下面幾個人都低下頭不敢說話。
他看中的女人居然救了他要教訓的男人李虎登時感覺到難言的憤怒。
“趕緊的你們幾個,趕緊去把席溫年找出來,找到席溫年,問出這個女孩的線索”
“是是是”
音協。
一陣陣悠揚的笛聲傳出。
獨特的音色彌漫,笛音清亮悠遠,起承轉合利落干脆,讓人人心一凈。
“停。”
忽地,一道粗啞的聲音響起,打斷了潺潺的笛音。老人穿著古裝長袍,雙手背在身后,盯著聲源處眉間皺成一團。
楊獻心下一突,無端被人打斷也不生氣,慌慌張張拿下玉笛,站起來姿勢板正筆直,恭敬的彎腰∶“老師。”連聲音都打著顫。
張蒙卻像沒感受到他的畏懼,劈頭蓋臉一頓教訓∶“你聽聽你這唱的是什么是不是連簡譜都沒唱明白,循環換氣的地方,你是不會換氣嗎還有你的手指,僵硬得像個喪尸,你怎么吹好笛子”

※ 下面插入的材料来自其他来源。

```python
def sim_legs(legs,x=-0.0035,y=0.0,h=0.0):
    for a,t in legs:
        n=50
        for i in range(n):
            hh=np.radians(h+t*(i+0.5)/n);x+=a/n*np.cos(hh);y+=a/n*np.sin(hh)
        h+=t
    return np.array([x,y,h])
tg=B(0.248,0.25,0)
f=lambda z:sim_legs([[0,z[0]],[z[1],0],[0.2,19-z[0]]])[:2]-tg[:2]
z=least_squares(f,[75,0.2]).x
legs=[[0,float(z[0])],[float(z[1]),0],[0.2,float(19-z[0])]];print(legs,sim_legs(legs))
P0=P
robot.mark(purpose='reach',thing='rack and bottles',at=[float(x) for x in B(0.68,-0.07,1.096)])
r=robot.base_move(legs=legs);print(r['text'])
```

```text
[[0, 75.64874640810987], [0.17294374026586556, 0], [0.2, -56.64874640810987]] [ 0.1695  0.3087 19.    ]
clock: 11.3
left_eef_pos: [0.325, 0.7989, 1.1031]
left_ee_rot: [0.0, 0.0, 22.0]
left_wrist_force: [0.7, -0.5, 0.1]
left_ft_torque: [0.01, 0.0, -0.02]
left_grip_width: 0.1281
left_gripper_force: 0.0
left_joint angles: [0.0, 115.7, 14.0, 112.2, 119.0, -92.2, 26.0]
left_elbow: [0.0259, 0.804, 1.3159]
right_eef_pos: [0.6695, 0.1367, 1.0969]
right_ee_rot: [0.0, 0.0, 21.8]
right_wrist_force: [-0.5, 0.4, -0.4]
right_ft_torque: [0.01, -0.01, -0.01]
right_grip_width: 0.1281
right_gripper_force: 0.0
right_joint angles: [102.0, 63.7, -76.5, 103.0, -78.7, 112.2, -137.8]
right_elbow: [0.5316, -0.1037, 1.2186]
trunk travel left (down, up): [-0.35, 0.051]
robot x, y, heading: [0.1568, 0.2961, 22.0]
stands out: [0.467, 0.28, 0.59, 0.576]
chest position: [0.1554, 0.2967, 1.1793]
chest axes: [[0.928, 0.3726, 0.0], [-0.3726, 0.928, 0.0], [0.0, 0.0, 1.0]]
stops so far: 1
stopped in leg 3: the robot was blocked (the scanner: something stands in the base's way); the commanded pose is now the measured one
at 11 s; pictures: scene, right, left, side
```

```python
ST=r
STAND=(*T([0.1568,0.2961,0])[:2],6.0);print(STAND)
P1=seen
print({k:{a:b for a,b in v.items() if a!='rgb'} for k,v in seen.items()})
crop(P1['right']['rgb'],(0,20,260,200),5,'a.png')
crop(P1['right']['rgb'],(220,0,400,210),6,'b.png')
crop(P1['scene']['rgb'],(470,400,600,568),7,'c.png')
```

楊獻害怕的咽了口水∶“老、老師,受教了,下次我會注意的。”
他羞愧的低下頭。
張蒙尤不滿意,板著臉又挑三揀四的挑出一堆專業毛病,間或帶著幾句不友好的人聲攻擊。
楊獻全程低著頭唯唯諾諾,被教訓得一無是處也一副虛心受教的神情,說什么都認了。
過了十來分鐘,張蒙終于說累,看他態度還可以,原本心下積攢的怒氣也消了許多。
他今日的確是心情不大好的,只因他從同行那里得了消息,說是席溫年入選的幾率很大。
他在音協待了許久,從平凡普通的一級到十級會員,花了幾十年才爬到現在的高度,眼看著馬上就要完成最后一步,一步登天享盡榮華富貴了,沒想到半路殺出來個席溫年,還與他同屆選拔,簡直糟糕透頂了。
二十八和他五十八歲,張蒙覺得自己的老臉都生疼。他在音樂界弄音樂這么多年,還是第二次這樣掉面子,至于第一次,當然是挑撥明祈的那一回。
現在又從同行那兒聽聞這一消息,更是氣急攻心,對席溫年心生怨恨。
恰好張蒙要來找楊獻教學,哪想楊獻吹得稀巴爛,他煩躁之余,便將這份怨氣一齊發泄在了楊獻的身上。
這個楊獻,倒是個懂事的,許是看出他心情不好,這下也沒反駁頂撞。
他緩了緩,換了口氣和藹道∶“行了,今天練了一天,你也累了。這訓練到此為止吧,下次有問題再繼續講。”
“是”楊獻點頭。
“好了,回去吧。”
楊獻收拾了樂器和周邊雜物,這才拿起搭在旁邊的衣服準備離開。
誰想西裝口袋倒轉了過來,口袋里的照片忽地滑了出來。
照片上的女人坐在輪椅上,眉眼動人,相貌驚艷。
楊獻怔了怔,起身就要去撿。
“等等”
張蒙叫住他,一雙精明的眼緊緊盯著地面,自己起身將照片撿了起來∶“這個人,你怎么會有她的照片”
楊獻沒料到張蒙會主動問這個人。
這還是李虎給他的照片,李虎、他爸媽總覺得他進入了音協,成為張蒙張大師的徒弟,地位有多么不得了,隨便動動手就能找到一個未知的女孩在哪。
其實什么都不是,他在音協還是半透明的狀態,張蒙手底下有不少徒弟,他在里面顯得實在太平庸了,也沒得到器重。
但他死要面子,不肯說這種“丟分兒”的事實,只能硬著頭皮答應李虎的請求,然后轉身洗出明祈的照片,準備去找專業調查人員調查這個人。